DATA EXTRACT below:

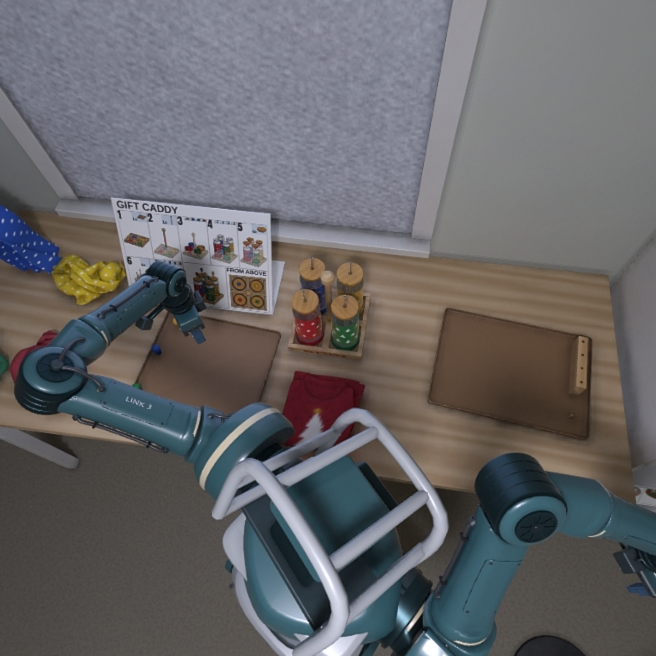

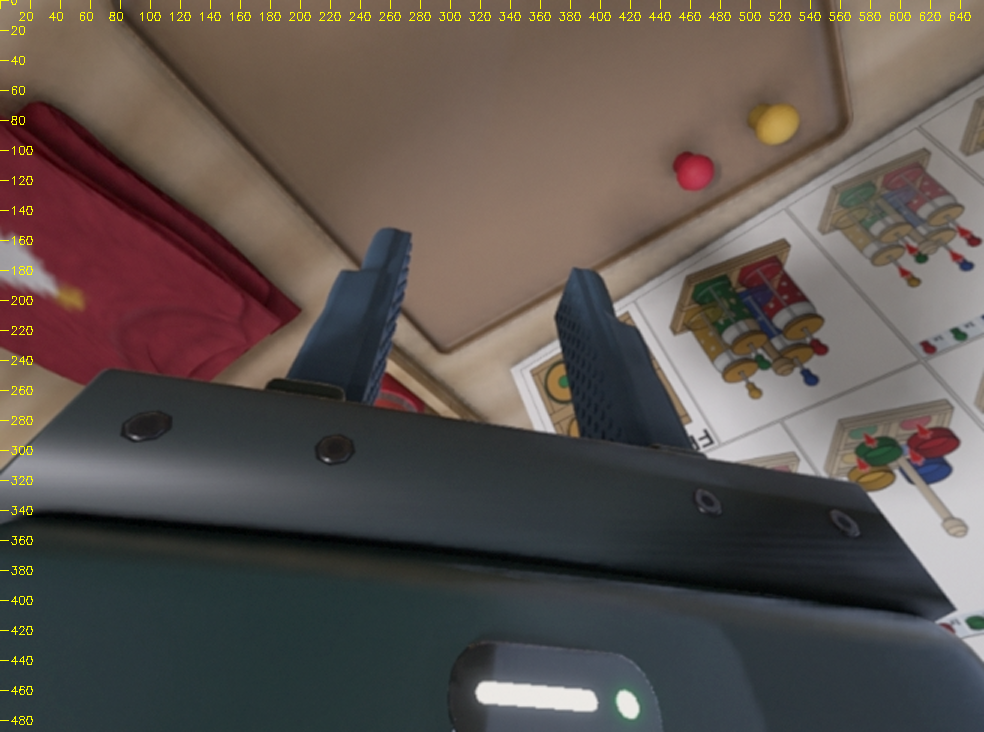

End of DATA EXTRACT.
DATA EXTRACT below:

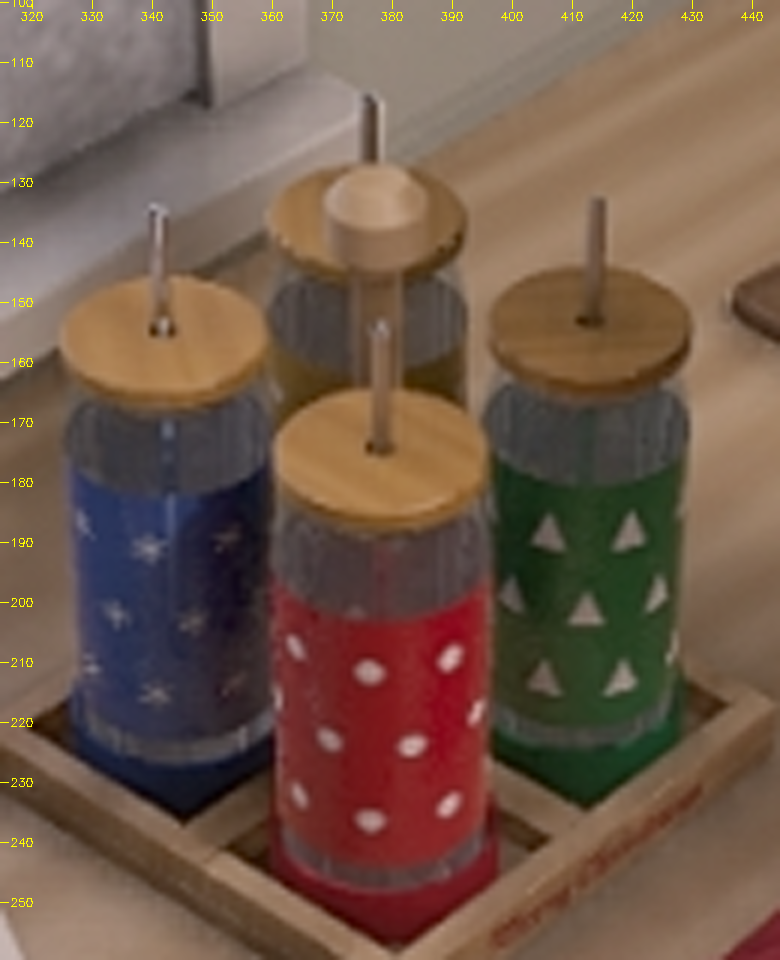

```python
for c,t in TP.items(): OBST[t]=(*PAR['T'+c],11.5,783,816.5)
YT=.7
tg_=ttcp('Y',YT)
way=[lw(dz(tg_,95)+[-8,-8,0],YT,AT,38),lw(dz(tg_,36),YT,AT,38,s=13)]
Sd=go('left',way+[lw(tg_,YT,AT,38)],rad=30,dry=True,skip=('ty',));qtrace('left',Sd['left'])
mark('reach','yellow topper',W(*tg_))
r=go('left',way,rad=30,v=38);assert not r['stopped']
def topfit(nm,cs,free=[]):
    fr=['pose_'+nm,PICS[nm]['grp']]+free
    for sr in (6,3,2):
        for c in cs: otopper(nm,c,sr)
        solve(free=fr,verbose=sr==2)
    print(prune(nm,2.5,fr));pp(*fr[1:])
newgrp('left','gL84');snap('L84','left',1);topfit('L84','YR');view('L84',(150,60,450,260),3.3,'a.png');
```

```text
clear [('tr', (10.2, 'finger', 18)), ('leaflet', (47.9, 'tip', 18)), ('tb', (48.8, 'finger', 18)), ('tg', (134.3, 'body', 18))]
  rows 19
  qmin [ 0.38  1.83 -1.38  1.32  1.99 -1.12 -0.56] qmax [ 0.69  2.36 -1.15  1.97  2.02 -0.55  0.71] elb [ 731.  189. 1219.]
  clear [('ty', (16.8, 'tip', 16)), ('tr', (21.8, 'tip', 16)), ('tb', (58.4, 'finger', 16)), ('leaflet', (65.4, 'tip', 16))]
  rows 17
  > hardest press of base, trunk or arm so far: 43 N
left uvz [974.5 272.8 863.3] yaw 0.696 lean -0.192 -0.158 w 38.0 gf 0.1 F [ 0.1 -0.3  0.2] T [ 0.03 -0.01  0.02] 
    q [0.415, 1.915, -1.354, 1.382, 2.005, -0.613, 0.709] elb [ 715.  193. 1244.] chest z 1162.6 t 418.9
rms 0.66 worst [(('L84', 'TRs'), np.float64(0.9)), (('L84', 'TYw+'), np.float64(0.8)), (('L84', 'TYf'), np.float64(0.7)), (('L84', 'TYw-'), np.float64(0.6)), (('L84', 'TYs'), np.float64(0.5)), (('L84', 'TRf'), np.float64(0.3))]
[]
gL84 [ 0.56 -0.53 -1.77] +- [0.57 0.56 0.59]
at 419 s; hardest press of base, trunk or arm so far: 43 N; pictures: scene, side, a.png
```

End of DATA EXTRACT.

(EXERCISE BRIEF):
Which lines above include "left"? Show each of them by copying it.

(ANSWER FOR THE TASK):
Sd=go('left',way+[lw(tg_,YT,AT,38)],rad=30,dry=True,skip=('ty',));qtrace('left',Sd['left'])
r=go('left',way,rad=30,v=38);assert not r['stopped']
newgrp('left','gL84');snap('L84','left',1);topfit('L84','YR');view('L84',(150,60,450,260),3.3,'a.png');
left uvz [974.5 272.8 863.3] yaw 0.696 lean -0.192 -0.158 w 38.0 gf 0.1 F [ 0.1 -0.3  0.2] T [ 0.03 -0.01  0.02] 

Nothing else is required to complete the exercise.